有料メルマガ・石川臨太郎の「生涯パートナー銘柄の研究」の過去配信ライブラリ「銘柄研究」「コラム」のうち、コラムの一部を掲載いたします。
自立した投資家、石川臨太郎のコンテンツをお楽しみ下さい。
なお、内容は執筆当時の背景に基づいており、現在の状況と必ずしも一致しないことを予めご了承下さい。
=コラム「バランス・シートを読むための簡単な知識(1)」=
(有料メルマガ第345回・2015/9/1配信号)
※2015年9月現在の内容です。留意してお読み下さい。
【前略】
1.流動資産の現金・預金って何ですか。
【簡単解説】
流動資産のうち現金・預金は会社が保有する現金・及び預金活動の源泉です。
お金がなければ、給料が払えません。給料が払えないと従業員も雇えなければ、製品も作れません。会社は続行不可能です。
現金・預金は、原則として、流動資産に属しますが、預金については、貸借対照表日の翌日から起算して一年以内に期限が到来するものは、流動資産に属するものとし、期限が一年をこえて到来するものは、投資その他の資産に属するものとされています。

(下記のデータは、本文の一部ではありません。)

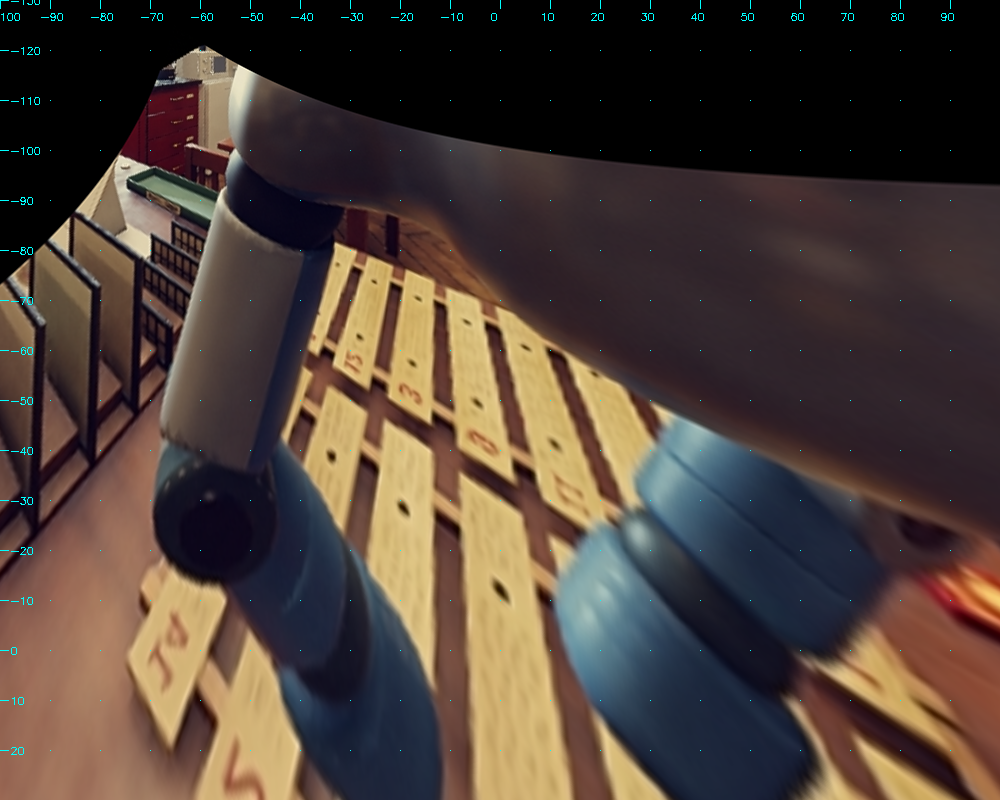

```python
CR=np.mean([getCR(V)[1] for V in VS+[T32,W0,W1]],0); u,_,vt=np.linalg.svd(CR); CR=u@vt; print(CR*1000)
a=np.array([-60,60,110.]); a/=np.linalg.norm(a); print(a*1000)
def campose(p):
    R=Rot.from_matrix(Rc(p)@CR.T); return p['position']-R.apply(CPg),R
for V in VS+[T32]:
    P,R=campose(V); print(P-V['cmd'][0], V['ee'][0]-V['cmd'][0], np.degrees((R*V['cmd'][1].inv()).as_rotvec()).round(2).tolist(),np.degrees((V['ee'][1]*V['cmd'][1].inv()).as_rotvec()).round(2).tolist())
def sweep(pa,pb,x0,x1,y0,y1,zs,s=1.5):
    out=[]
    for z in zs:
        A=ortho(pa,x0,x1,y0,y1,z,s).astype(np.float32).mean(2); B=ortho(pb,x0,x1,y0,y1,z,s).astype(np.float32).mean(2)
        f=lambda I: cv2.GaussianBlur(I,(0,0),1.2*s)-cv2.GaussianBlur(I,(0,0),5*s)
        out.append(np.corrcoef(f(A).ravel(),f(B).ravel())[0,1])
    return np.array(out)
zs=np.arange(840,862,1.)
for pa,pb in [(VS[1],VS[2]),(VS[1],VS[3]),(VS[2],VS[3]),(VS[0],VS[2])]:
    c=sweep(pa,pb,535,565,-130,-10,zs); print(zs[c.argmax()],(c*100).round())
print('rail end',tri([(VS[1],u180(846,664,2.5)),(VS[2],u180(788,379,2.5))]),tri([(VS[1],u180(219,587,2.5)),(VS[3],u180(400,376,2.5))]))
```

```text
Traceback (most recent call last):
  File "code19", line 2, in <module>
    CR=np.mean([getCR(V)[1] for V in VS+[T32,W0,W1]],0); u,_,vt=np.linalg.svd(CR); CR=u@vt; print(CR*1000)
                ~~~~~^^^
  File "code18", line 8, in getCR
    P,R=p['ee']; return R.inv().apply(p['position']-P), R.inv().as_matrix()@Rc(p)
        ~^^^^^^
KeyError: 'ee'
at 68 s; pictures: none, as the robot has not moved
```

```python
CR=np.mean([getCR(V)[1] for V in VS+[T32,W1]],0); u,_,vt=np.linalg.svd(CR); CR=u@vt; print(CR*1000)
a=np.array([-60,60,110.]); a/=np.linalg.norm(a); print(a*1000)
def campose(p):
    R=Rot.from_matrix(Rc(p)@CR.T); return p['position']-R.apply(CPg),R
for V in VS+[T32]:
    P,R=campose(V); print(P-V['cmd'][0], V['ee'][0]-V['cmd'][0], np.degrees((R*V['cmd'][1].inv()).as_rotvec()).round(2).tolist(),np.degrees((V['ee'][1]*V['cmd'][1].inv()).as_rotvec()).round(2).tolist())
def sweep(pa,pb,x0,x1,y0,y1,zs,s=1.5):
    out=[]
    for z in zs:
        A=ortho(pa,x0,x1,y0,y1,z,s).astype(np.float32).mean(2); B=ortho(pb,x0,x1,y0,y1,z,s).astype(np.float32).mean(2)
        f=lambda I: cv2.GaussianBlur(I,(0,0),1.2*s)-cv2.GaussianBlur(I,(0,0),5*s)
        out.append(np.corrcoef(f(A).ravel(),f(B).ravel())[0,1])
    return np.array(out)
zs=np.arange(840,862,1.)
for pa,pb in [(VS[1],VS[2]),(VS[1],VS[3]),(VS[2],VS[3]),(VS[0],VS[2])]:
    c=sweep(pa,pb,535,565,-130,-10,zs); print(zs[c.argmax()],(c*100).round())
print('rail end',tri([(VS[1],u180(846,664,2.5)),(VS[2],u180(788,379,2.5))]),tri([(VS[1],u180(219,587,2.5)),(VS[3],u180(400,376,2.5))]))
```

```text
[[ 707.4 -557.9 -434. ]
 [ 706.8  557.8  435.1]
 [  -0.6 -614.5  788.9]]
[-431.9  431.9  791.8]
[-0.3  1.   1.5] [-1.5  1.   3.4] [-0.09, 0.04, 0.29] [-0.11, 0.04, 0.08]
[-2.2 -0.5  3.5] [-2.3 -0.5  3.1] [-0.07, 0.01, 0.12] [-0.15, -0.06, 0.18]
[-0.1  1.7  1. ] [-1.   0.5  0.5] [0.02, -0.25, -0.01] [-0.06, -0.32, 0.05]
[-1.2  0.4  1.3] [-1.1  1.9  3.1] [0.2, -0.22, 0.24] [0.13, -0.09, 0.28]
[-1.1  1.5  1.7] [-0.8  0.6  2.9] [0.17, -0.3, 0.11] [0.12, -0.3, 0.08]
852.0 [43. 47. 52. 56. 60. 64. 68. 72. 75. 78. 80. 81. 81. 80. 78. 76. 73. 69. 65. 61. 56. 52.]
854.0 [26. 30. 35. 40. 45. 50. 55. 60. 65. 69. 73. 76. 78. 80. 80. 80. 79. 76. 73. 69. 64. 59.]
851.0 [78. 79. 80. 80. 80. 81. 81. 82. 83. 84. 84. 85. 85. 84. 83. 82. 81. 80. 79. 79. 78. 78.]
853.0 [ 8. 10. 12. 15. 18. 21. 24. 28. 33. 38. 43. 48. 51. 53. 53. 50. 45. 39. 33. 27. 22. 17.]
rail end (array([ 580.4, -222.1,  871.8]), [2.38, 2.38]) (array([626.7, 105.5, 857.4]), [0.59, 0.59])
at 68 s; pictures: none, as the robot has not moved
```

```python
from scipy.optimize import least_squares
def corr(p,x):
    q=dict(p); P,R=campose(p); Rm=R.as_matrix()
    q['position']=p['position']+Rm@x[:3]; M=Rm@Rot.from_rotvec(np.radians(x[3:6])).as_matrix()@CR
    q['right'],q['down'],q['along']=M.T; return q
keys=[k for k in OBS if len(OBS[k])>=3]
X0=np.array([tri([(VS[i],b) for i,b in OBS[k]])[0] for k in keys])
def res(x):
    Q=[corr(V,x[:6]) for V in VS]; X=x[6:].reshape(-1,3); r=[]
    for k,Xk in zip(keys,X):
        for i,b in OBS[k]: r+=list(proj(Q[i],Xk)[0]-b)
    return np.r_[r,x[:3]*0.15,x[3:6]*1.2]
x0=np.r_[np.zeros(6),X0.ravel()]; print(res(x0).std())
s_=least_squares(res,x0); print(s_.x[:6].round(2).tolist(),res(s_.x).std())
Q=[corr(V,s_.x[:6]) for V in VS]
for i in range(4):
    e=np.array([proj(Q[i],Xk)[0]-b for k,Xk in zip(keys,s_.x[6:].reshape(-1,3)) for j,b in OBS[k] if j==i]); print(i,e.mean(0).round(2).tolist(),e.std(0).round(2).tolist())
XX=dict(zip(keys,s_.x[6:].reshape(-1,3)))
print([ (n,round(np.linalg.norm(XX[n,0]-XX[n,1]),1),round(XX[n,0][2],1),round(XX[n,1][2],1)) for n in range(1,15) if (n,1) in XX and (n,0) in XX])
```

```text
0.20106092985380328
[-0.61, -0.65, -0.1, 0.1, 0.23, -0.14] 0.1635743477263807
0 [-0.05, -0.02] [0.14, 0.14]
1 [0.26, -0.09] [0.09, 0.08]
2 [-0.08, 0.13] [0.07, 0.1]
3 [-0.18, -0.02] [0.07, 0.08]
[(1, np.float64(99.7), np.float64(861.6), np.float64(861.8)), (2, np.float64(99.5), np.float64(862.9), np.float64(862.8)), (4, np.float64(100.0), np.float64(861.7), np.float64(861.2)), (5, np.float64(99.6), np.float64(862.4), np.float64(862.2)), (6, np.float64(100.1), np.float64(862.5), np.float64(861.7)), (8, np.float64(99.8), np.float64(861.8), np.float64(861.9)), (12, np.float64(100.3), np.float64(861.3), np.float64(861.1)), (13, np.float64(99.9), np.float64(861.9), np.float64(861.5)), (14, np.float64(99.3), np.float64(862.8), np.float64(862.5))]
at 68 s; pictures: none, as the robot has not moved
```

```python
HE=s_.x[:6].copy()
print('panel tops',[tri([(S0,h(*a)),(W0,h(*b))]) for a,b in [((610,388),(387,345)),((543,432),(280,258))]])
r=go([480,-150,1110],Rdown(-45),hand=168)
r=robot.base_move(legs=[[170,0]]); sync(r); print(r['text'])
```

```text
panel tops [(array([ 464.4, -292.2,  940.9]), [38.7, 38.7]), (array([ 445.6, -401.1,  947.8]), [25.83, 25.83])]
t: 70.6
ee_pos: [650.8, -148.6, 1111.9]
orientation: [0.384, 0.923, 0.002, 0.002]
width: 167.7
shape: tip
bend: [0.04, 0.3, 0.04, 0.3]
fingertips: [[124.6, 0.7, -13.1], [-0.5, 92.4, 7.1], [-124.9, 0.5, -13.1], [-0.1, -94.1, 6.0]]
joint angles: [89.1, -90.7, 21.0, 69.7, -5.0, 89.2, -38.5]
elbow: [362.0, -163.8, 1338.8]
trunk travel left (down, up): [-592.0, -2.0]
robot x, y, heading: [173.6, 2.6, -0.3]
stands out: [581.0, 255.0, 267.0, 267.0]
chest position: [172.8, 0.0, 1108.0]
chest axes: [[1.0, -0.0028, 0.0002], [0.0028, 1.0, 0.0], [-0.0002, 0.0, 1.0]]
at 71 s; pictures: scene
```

2.流動資産の現金・預金ってどこをみればわかるのか。
【確認できるところ】
決算短信の貸借対照表の『現金・預金』の数字です。
『現金』には手元の当座小切手・送金為替手形郵便為替証書等、現金と同一の性質を持つものが含まれています。
3.流動資産の『現金・預金』を見てどう分析してどう判断するのか。
【ポイント】
a)残高の変化に注目し、大きく変化があれば、動きの原因を把握しましょう
決算短信の現金残高が大幅に減少している場合、貸借対照表を見て借入金や一年以内の償還社債などの流動負債がかなり減っているなら、借金の返済や社債の償還資金の手当てに現金を当てたことがわかります。それ以外の要因であれば注意が必要です。

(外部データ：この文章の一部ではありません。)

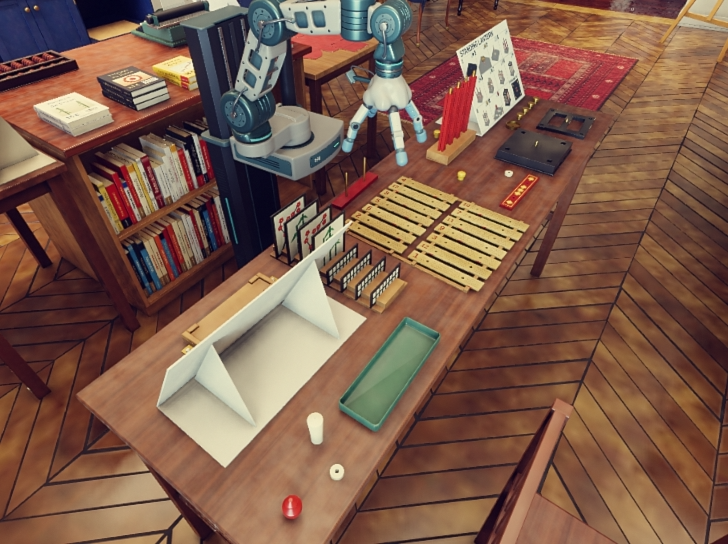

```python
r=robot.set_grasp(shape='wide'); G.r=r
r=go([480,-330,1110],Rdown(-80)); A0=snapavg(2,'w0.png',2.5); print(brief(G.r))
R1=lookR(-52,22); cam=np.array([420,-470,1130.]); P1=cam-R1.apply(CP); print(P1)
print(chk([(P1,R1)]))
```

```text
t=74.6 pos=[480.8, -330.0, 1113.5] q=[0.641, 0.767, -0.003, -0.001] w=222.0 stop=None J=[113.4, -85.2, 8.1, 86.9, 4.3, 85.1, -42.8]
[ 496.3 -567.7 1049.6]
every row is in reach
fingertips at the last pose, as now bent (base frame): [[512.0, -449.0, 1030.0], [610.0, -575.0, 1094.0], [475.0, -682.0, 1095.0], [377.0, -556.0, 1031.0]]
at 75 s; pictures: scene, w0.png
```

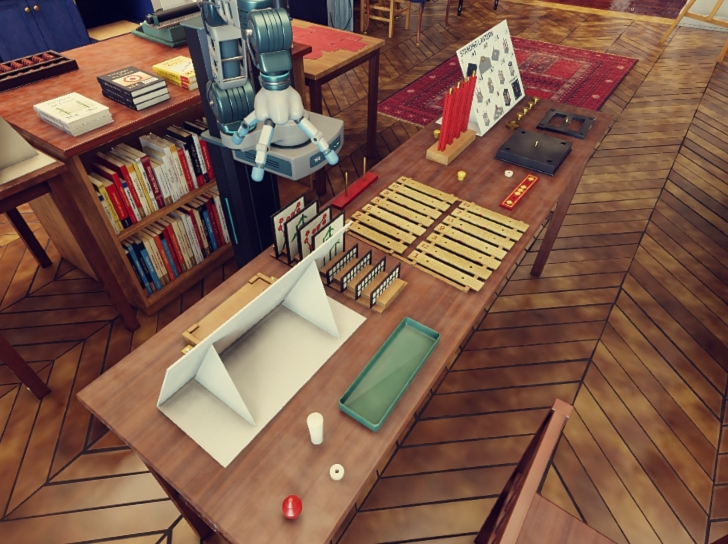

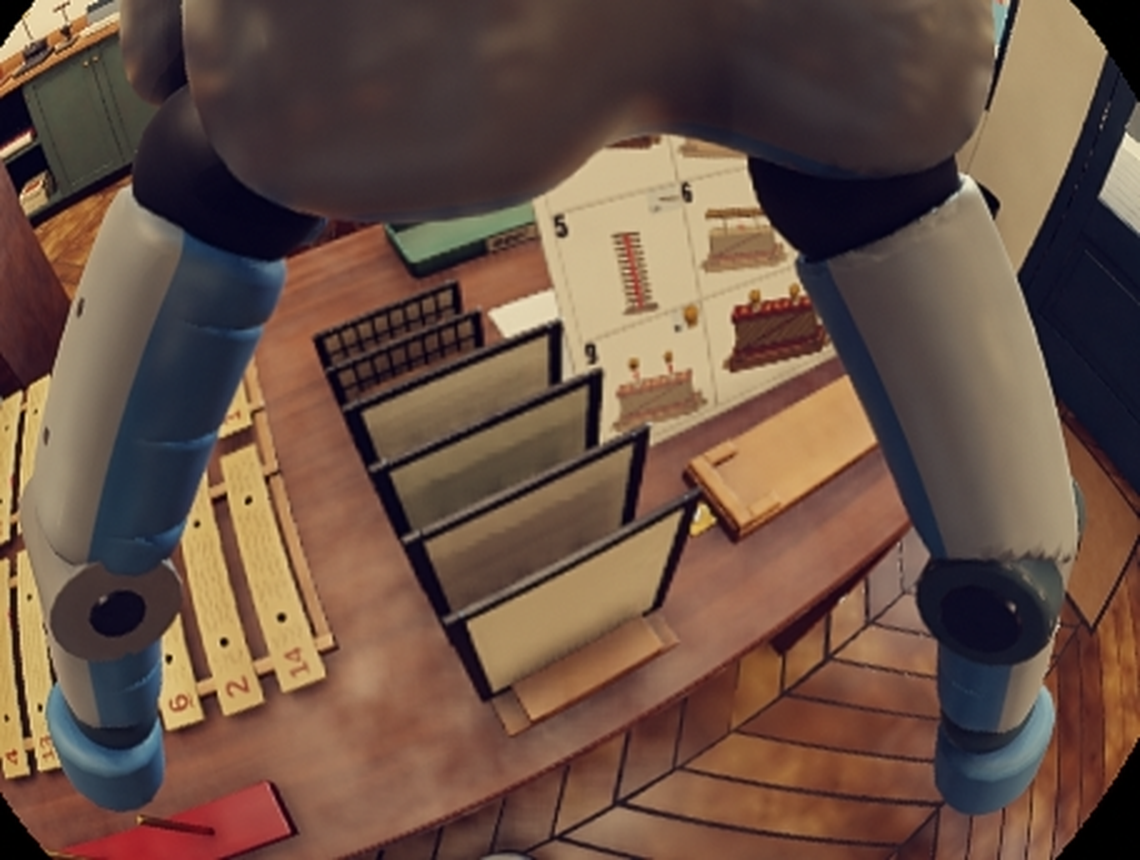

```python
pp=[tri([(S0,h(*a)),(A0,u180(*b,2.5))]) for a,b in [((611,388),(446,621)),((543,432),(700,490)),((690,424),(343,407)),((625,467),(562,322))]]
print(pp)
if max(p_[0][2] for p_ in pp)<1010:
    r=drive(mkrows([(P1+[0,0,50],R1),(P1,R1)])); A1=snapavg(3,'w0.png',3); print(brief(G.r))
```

b)現金残高が小さいとどういう弊害(=リスク)があるのか。
下記のようなことが予想でき、投資家にとって短期的に株価にマイナスのインパクトを与える可能性が高くなります。
1)新規借り入れの発生。
新しいことをしたり、事業拡大したりするには借り入れしなければなりません。
借入が大きくなりすぎると、返済できるかどうか心配になります。
2)増資などエクイティファイナンスの実施。
株価の上昇が顕著であれば可能性は高まります。でも投資家には嫌われます。
一株利益が希薄化するという理由です。
3)社債の発行。
現在は低金利で発行が可能ですが、多額の固定負債を抱えることになります。
過小資本になると投資家に嫌われます。
投資家から見れば現金は一番信用できる資産です。企業にとっても、一番使い勝手の高い資産です。事業がうまくいかない、商品や製品が売れない、会社の評価が落ちます。

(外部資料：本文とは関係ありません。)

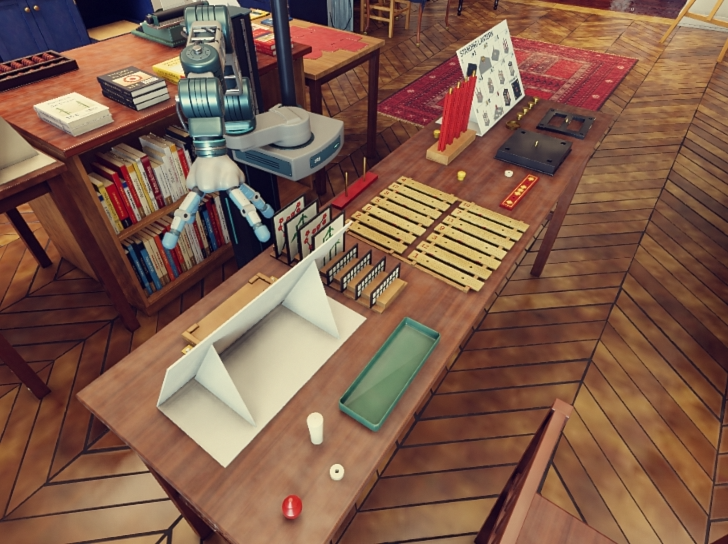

現金を豊富に持っていれば、M&Aにも使えるし、自社株買いにも使えます。投資家の喜ぶ増配も可能になります。研究開発費を増やすなど、経営判断の自由度も高まります。
ただし注意することがあります。
現金がたくさんあるというだけでは判断できません。
支払手形など短期で(=直ぐに)支払いを控えている負債が現金の額と同じくらいあると、その現金・預金は自由に使えない資産と判断すべきです。
次で説明する当座比率等と合わせて見る必要があります。
4.流動比率及び当座比率から考えるべきこと。
このような支払能力を表す2つの指標について、各比率を実際に計算することが大事です。
流動比率: 流動資産/流動負債
当座比率: 当座資産/流動負債(酸性試験比率ともいわれます)
流動比率は一般的に200%以上が理想的とされています。
つまり、これは支払能力を保守的に見積もった場合の一般的な値です。
流動資産を処分して現金にする場合に、本当の換金可能額が帳簿価額の半分になったとしても流動負債を完済できる、とういう考えに基づいているようです。
【注意】
企業の支払能力を考えるとき、実際には入金と支払いのタイミングが合うかどうかが重要です。つまり資金繰りです。上記の2つの指標からでは判断出来ないことも一応、おさえておいてください。
【どう考えるか】
企業の分析に当たって、この比率がどの程度であるかは認識しておくべき必要がありそうです。
私は現・預金や投資有価のように売って直ぐに現金化できる金融資産を一番高く評価しています。つまりキャッシュ・リッチな企業は倒産リスクが限りなく低い企業です。
当座比率や流動比率は、今後の株価の予想に利用することには、まずありません。当座比率や流動比率が低すぎる企業は、そもそも投資対象としては不適格だと考えています。